News - Presiden Joko Widodo (Jokowi) melantik tiga menteri baru di akhir masa kepemimpinannya. Menteri Energi dan Sumber Daya Mineral (ESDM), Bahlil Lahadalia, dan Menteri Investasi/Kepala Badan Koordinasi Penanaman Modal (BKPM), Rosan Roeslani, yang jadinya hanya bekerja selama kurang lebih dua bulan. Terbaru, Jokowi juga melantik Menteri Sosial (Mensos), Saifullah Yusuf atau Gus Ipul, dengan masa kerja kurang lebih sebulan.

Pakar Kebijakan Publik dan Ekonom UPN Veteran Jakarta, Achmad Nur Hidayat, menilai keputusan pergantian kabinet atau reshuffle di akhir masa jabatan Jokowi ini tak efektif untuk melanjutkan atau bahkan menuntaskan program yang ada di masing-nasing Kementerian. Sebaliknya, keputusan prerogratif Presiden itu justru merupakan pemborosan anggaran.

"Reshuffle ini tidak hanya tidak efektif, tetapi juga memboroskan anggaran negara. Bahkan dpat menimbulkan kesan bahwa penggantian menteri dilakukan untuk kepentingan pribadi, bukan untuk kepentingan negara," kata dia, saat dihubungi Tirto, Kamis (11/9/2024).

Bagaimana tidak, meski hanya bekerja selama 1-2 bulan, para Menteri tersebut akan mendapat gaji serta uang pensiun seumur hidup. Ini sesuai dengan ketentuan dalam Pasal 10 Peraturan Pemerintah (PP) Nomor 50 Tahun 1980 tentang Hak Keuangan/Administratif Menteri Negara dan Bekas Menteri Negara Serta Janda/Dudanya. Pada baleid itu disebutkan, menteri negara yang berhenti dengan hormat dari jabatannya berhak menerima pensiunan.

"Langkah ini juga bisa menghemat anggaran negara yang semestinya tidak perlu dikeluarkan untuk pelantikan, pergantian staf, dan penyesuaian birokrasi lainnya," imbuh Achmad.

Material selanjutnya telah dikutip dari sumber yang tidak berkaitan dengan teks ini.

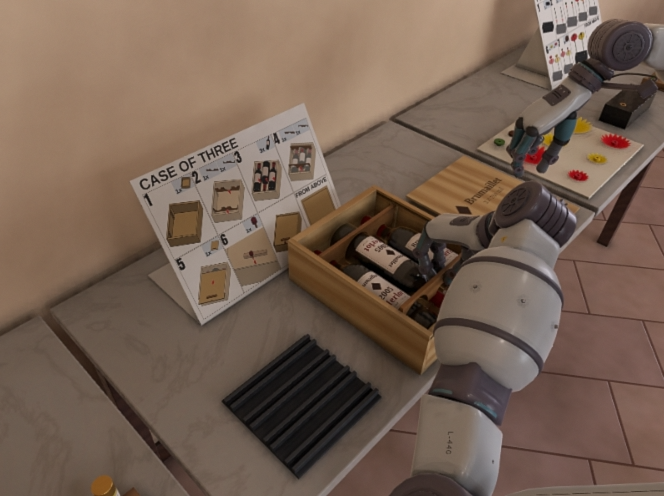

Dihubungi terpisah, Direktur Eksekutif Center of Economic and Law Studies (Celios), Bhima Yudhistira mengatakan, uang negara yabg dikucurkan untuk pembayaran tunjangan dan pensiunan para pejabat negara yang bekerja dalam waktu sangat singkat itu hanya waste resources alias belanja yang mubadzir.

Dia pun mengutip Pasal 11 PP Nomor 50 Tahun 1980 yang mengatur tentang besaran uang pensiun, yakni 1 persen dari dasar pensiun untuk tiap-tiap bulan masa jabatan. Besaran itu juga dengan ketentuan sekurang-kurangnya 6 persen dan sebanyak-banyaknya 75 persen dari dasar pensiun.

"Meski hanya 1-2 bulan menjabat, beban belanja negara untuk tunjangan dan hak pensiun menteri bisa dianggap wasted resources ya, belanja yang mubazir," ujar dia, kepada Tirto, Kamis (11/9/2024).

Menurut Bhima, keputusan pengangkatan Menteri-Menteri ini adalah hal yang tak tepat, ketika belanja pegawai saat ini telah mencapai RpRp460,8 triliun. Angka ini setara dengan 18 persen dari belanja pemerintah pusat.

Di saat ruang fiskal sempit, pemborosan anggaran dikhawatirkan akan semakin memperlebar defisit Anggaran Pendapatan dan Belanja Negara (APBN). “Jadi perlu pertimbangan belanja untuk tunjangan dan hak pensiun Menteri baru kelihatannya tidak jadi pertimbangan utama dalam reshuffle,” paparnya.